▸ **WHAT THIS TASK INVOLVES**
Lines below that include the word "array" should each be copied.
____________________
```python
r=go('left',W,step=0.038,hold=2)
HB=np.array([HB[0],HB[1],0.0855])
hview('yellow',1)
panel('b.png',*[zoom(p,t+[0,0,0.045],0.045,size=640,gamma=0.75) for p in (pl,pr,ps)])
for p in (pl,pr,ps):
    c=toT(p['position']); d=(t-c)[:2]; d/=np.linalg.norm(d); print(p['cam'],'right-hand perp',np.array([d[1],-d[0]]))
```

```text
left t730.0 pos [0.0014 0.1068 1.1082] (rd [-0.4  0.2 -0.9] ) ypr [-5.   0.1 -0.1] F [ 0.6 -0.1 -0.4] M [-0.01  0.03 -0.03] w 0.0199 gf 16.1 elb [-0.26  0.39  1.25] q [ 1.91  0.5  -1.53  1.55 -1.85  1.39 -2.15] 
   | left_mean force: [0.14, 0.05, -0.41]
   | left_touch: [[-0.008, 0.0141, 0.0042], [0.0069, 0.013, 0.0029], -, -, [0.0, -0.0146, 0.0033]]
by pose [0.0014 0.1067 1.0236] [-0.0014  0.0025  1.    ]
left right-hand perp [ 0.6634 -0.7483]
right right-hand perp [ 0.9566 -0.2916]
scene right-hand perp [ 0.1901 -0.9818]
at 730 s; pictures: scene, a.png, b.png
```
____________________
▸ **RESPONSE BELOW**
HB=np.array([HB[0],HB[1],0.0855])
    c=toT(p['position']); d=(t-c)[:2]; d/=np.linalg.norm(d); print(p['cam'],'right-hand perp',np.array([d[1],-d[0]]))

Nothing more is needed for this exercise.